Commentary: ‘THIS IS OUR SELMA!’
In photo above: Dr. Martin Luther King Jr.
Remember our fight of yesterday; get ready for new fight
William J. Barber II, Guest Columnist
We are going into one of the most historic weeks of our lives.
49 years and 11 months ago, civil rights leaders, whose steps were covered in the blood of the martyrs, were anticipating the passage of the Voting Rights Act.
They would wait 31 more days, until August 6, 1965, for the to be signed into law.
Today we find ourselves fighting to hold on to the very things that they won 50 years ago.
This is no small moment and we have all been chosen for this.
The moment is bigger than any individual — it is a collective, Kairos moment.
Personally I am glad to be alive and glad to be on this righteous team with you.
I know we were meant to be together, to fight together, and to serve this present age together.
So let us do it so well that in the ages to come someone will recall how we served, how we stood, and how we would not turn around.
The following is from “Give Us the Ballot,” Dr. Martin Luther King, Jr.’s Address at the Prayer Pilgrimage for Freedom (May 17, 1957):
‘Unfortunately, this noble and sublime decision has not gone without opposition. This opposition has often risen to ominous proportions. Many states have risen up in open defiance. The legislative halls of the South ring loud with such words as “interposition” and “nullification.”

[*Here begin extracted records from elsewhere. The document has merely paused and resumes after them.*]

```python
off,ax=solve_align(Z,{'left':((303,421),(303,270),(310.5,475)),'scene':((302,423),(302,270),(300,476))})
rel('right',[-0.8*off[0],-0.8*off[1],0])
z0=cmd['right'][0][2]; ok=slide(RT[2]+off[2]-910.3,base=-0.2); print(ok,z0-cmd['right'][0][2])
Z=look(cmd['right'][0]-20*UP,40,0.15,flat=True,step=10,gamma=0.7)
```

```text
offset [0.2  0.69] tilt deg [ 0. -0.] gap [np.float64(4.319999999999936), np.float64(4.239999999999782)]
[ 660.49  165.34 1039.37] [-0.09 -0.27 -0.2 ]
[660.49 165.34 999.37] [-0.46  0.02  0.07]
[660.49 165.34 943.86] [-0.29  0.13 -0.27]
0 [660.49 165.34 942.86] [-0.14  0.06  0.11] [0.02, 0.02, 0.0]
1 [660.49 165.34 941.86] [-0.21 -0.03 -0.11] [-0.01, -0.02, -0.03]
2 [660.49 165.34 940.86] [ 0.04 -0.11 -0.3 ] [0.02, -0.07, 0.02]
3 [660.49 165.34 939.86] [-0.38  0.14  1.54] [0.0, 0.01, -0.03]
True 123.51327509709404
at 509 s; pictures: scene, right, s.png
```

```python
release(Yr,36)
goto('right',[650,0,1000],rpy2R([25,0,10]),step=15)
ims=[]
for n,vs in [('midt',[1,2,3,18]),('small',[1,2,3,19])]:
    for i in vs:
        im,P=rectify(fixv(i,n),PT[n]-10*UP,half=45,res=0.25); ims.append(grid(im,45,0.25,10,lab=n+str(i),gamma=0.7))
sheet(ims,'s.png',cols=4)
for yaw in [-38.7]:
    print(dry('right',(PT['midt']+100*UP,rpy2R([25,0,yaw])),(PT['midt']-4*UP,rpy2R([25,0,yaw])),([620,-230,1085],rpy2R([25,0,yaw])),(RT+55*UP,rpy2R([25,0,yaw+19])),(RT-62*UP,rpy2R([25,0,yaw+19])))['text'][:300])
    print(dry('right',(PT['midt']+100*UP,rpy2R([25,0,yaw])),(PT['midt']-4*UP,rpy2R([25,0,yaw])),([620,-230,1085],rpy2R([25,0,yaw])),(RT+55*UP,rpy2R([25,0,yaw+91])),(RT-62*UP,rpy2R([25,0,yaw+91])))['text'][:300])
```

But even more, all types of conniving methods are still being used to prevent Negroes from becoming registered voters. The denial of this sacred right is a tragic betrayal of the highest mandates of our democratic tradition. And so our most urgent request to the president of the United States and every member of Congress is to give us the right to vote. [Audience:] (Yes)
Give us the ballot, and we will no longer have to worry the federal government about our basic rights.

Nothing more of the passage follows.